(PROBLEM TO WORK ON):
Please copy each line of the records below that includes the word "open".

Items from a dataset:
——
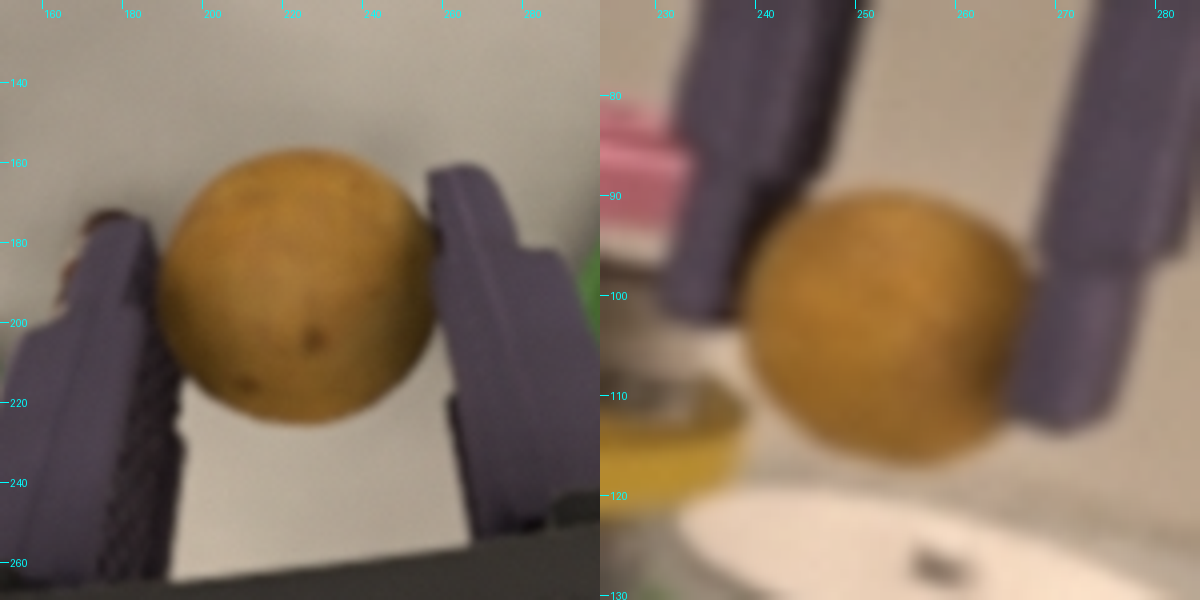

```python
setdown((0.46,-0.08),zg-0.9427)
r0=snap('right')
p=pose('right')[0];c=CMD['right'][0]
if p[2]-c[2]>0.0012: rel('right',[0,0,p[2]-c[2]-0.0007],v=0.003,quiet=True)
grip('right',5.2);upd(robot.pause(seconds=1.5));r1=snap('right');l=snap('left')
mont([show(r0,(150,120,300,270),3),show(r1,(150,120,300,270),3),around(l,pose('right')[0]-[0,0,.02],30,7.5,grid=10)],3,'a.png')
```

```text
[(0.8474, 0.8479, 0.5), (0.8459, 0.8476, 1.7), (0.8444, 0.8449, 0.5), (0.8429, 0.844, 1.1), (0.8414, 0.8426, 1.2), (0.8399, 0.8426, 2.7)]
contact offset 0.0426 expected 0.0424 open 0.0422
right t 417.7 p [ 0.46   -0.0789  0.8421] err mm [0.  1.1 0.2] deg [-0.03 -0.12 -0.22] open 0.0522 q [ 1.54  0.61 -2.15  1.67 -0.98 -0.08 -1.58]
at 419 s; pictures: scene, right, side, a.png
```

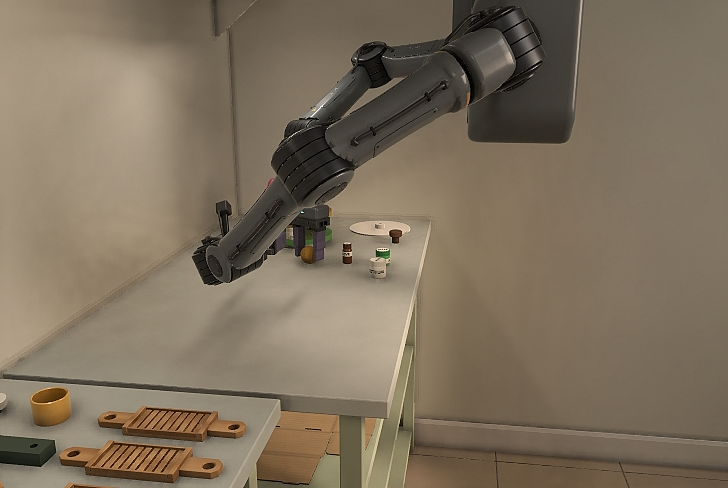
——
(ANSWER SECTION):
contact offset 0.0426 expected 0.0424 open 0.0422
right t 417.7 p [ 0.46   -0.0789  0.8421] err mm [0.  1.1 0.2] deg [-0.03 -0.12 -0.22] open 0.0522 q [ 1.54  0.61 -2.15  1.67 -0.98 -0.08 -1.58]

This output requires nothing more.